When her heart resumed its normal beat and she could summon the breath for conversation, she commented on the view below them and the lonely glory of their day on the hills. His only reaction was to nod briefly or to offer her the monosyllables she had received in the car. She tried challenging him directly with a jocular, ‘Who's being moody today? Remembering old times in the Brecons, are we?'

This prompted no reaction beyond a minimal raising of his chin and a sniffing of the cool mountain air. Then, before she could attempt again to dispel his coldness, he was away. All she saw were his strong thighs and powerful back muscles above her on the path, growing ever smaller as his moving figure pressed on and away from her, towards the blue sky and the racing clouds above them. She gave up the effort to keep up with him, even to stay anywhere near him, and concentrated upon the increasingly steep and twisting path beneath her feet, bending low to assist her progress, even using her hands for balance and speed in one or two more tricky spots.

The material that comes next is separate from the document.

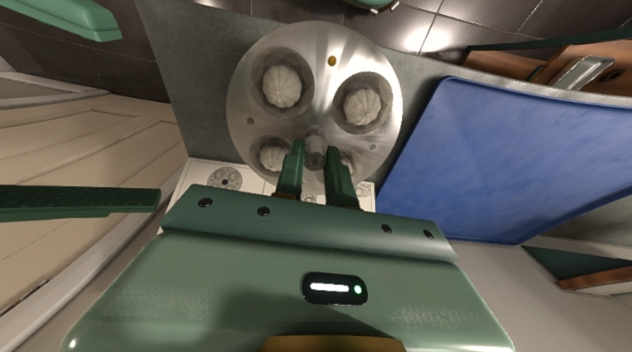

This was the longest stretch Matt had climbed without stopping and waiting for her. She began to wonder whether he had climbed up and over the summit and was now moving swiftly down the other side, as he had done in the days of his SAS training. Was he trying to detach himself from her? Did he wish to leave her alone on the high and lonely slopes of the mountain? She wasn't physically frightened; she was a perfectly competent walker and mountaineer. She would simply return the way she had come, if that was what was most sensible. There was no danger from the weather today, as there often could be in the mountains.